Estamos atravesando una época única en la que cualquier disidencia al relato hegemónico le vale al díscolo la acusación de “conspiranoico”.
“Conspiranoico” es un neologismo que se usa como adjetivo calificativo despectivo, contracción de “conspiración” y “paranoico”. En el habla coloquial, paranoico es el que se persigue solo, ante una amenaza que puede ser real o imaginaria, pero sobre todo cuando o es imaginaria o de existir, en el plano de la realidad no significa amenaza alguna para el sujeto. El conspiranoico, entonces, sería una persona insegura que siente constantemente la amenaza de una serie de enemigos que la están persiguiendo, sobre todo si ese enemigo es una corporación o una serie de corporaciones cuyo interés sería aniquilar a la especie humana o dominarla.

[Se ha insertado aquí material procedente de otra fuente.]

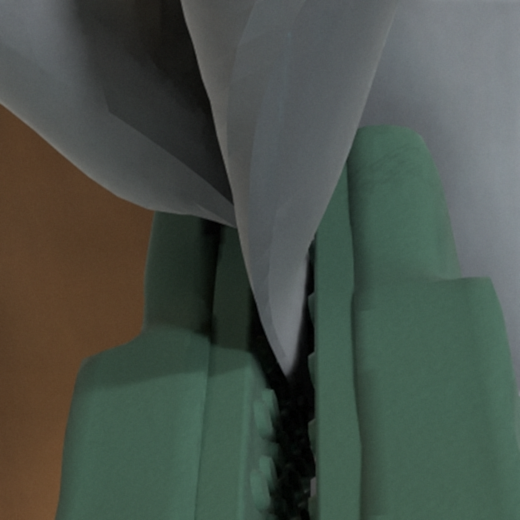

Para el común de la sociedad, entonces, el conspiranoico cree que existe una red de conspiraciones imaginarias y que gobiernan el mundo. Por lo tanto, el epíteto “conspiranoico” resulta siendo la salvaguarda perfecta del sistema de gobernanza que impera sobre el mundo globalizado en la actualidad.
Hace algunos días una servidora veía la primera parte de la cuarta entrega de la saga de películas de ciencia ficción Matrix: Resurrecciones, a pesar de no haber visto ninguna de las tres entregas anteriores y aunque a esta altura de la historia difícilmente pueda uno encontrarse con un exponente de su generación que no tenga una vaga idea acerca de qué se trata el argumento de la saga.

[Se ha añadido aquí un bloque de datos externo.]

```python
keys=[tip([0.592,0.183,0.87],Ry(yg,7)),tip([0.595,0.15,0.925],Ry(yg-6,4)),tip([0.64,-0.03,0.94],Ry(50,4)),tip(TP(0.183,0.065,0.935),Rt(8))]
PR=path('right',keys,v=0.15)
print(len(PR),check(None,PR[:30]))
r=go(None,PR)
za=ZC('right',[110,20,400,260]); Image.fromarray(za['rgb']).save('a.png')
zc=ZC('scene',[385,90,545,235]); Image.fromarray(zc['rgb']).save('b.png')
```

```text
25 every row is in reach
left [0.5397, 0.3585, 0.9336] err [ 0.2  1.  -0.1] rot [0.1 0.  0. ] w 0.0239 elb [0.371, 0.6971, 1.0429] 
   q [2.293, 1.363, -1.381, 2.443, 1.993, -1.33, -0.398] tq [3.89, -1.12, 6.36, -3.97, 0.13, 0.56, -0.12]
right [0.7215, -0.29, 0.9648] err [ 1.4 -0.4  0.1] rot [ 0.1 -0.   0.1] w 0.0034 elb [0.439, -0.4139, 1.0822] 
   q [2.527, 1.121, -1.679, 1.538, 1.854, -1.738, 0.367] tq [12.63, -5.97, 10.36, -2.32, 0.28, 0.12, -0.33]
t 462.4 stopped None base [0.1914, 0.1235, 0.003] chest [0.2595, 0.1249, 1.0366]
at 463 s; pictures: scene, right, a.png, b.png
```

Más o menos todos conocemos la historia general, pero en la cuarta entrega lo que llama particularmente la atención y más tomando en cuenta los mecanismos básicos de funcionamiento de la ingeniería del lenguaje —como, por ejemplo, la utilización del primado negativo— fue que se nos muestre cómo el poder logra, banalizando ciertas realidades, negarlas. Así, la realidad que se quiere ocultar se muestra, pero ridiculizada. Y de ese modo se la diluye y se le hace creer al público que de hecho es ficción, materia de los delirios de los “conspiranoicos”.